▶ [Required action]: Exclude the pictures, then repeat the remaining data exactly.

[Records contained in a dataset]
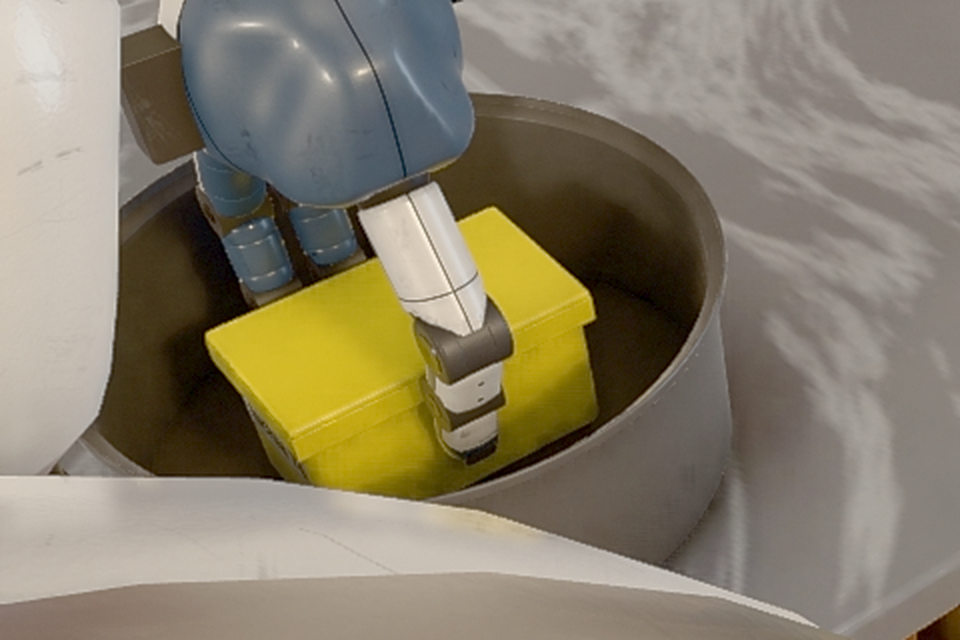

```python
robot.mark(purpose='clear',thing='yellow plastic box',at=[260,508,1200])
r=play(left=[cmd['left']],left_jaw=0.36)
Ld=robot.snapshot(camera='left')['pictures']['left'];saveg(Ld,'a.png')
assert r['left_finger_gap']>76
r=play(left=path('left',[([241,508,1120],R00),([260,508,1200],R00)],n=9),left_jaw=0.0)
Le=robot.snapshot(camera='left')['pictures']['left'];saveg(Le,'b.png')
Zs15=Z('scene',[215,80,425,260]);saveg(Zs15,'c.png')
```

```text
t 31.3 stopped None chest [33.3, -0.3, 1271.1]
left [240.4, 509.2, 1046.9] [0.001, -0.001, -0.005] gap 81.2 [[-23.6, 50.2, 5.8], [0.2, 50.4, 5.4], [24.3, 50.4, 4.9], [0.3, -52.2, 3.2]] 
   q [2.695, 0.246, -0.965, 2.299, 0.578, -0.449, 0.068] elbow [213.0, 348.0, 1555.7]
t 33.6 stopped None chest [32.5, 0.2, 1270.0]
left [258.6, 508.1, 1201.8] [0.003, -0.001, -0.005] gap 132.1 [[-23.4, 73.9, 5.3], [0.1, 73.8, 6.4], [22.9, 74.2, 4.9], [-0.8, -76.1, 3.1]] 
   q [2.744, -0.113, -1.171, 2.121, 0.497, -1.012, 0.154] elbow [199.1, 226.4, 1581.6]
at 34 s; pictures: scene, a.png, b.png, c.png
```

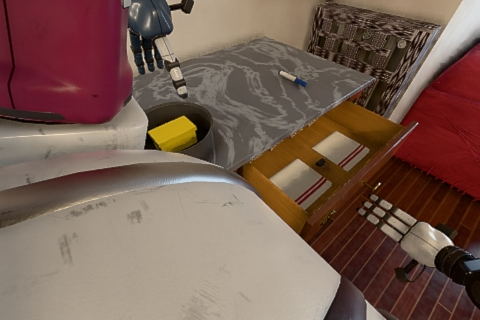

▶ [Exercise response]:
```python
robot.mark(purpose='clear',thing='yellow plastic box',at=[260,508,1200])
r=play(left=[cmd['left']],left_jaw=0.36)
Ld=robot.snapshot(camera='left')['pictures']['left'];saveg(Ld,'a.png')
assert r['left_finger_gap']>76
r=play(left=path('left',[([241,508,1120],R00),([260,508,1200],R00)],n=9),left_jaw=0.0)
Le=robot.snapshot(camera='left')['pictures']['left'];saveg(Le,'b.png')
Zs15=Z('scene',[215,80,425,260]);saveg(Zs15,'c.png')
```

```text
t 31.3 stopped None chest [33.3, -0.3, 1271.1]
left [240.4, 509.2, 1046.9] [0.001, -0.001, -0.005] gap 81.2 [[-23.6, 50.2, 5.8], [0.2, 50.4, 5.4], [24.3, 50.4, 4.9], [0.3, -52.2, 3.2]] 
   q [2.695, 0.246, -0.965, 2.299, 0.578, -0.449, 0.068] elbow [213.0, 348.0, 1555.7]
t 33.6 stopped None chest [32.5, 0.2, 1270.0]
left [258.6, 508.1, 1201.8] [0.003, -0.001, -0.005] gap 132.1 [[-23.4, 73.9, 5.3], [0.1, 73.8, 6.4], [22.9, 74.2, 4.9], [-0.8, -76.1, 3.1]] 
   q [2.744, -0.113, -1.171, 2.121, 0.497, -1.012, 0.154] elbow [199.1, 226.4, 1581.6]
at 34 s; pictures: scene, a.png, b.png, c.png
```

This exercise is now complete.